2. L'éducation doit viser au plein épanouissement de la personnalité humaine et au renforcement du respect des droits de l'homme et des libertés fondamentales. Elle doit favoriser la compréhension, la tolérance et l'amitié entre toutes les nations et tous les groupes raciaux ou religieux, ainsi que le développement des activités des Nations Unies pour le maintien de la paix.
3. Les parents ont, par priorité, le droit de choisir le genre d'éducation à donner à leurs enfants.
Article 27
1. Toute personne a le droit de prendre part librement à la vie culturelle de la communauté, de jouir des arts et de participer au progrès scientifique et aux bienfaits qui en résultent.

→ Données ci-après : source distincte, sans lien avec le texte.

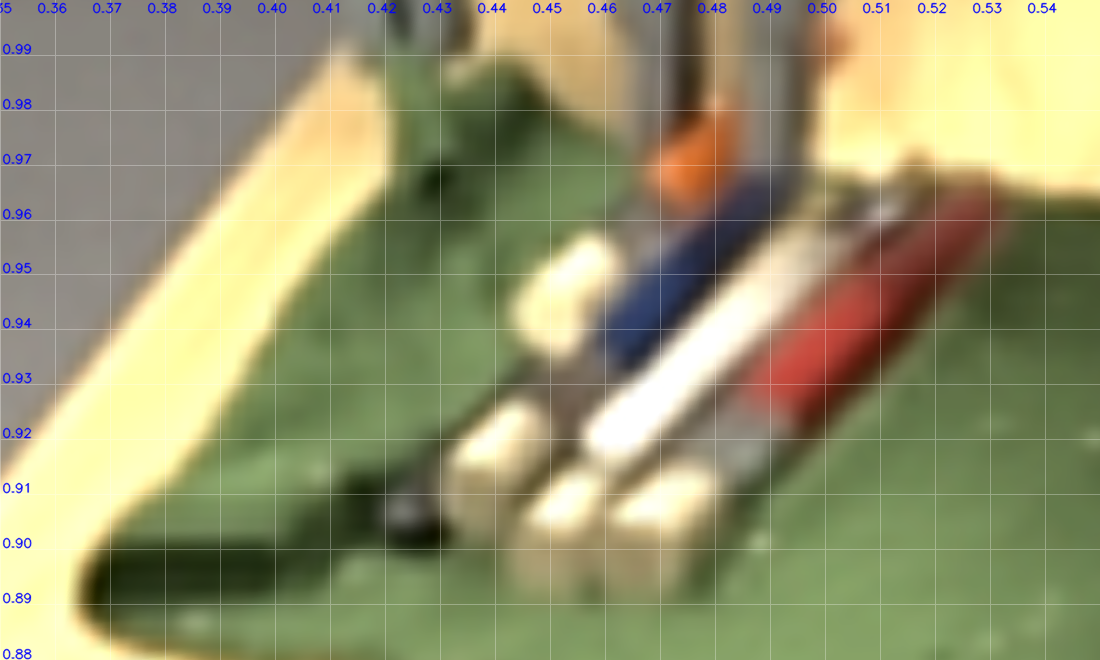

2. Chacun a droit à la protection des intérêts moraux et matériels découlant de toute production scientifique, littéraire ou artistique dont il est l'auteur.
Article 28
Toute personne a droit à ce que règne, sur le plan social et sur le plan international, un ordre tel que les droits et libertés énoncés dans la présente Déclaration puissent y trouver plein effet.
Article 29
1. L'individu a des devoirs envers la communauté dans laquelle seule le libre et plein développement de sa personnalité est possible.
2. Dans l'exercice de ses droits et dans la jouissance de ses libertés, chacun n'est soumis qu'aux limitations établies par la loi exclusivement en vue d'assurer la reconnaissance et le respect des droits et libertés d'autrui et afin de satisfaire aux justes exigences de la morale, de l'ordre public et du bien-être général dans une société démocratique.
3. Ces droits et libertés ne pourront, en aucun cas, s'exercer contrairement aux buts et aux principes des Nations Unies.
Article 30
Aucune disposition de la présente Déclaration ne peut être interprétée comme impliquant pour un État, un groupement ou un individu un droit quelconque de se livrer à une activité ou d'accomplir un acte visant à la destruction des droits et libertés qui y sont énoncés.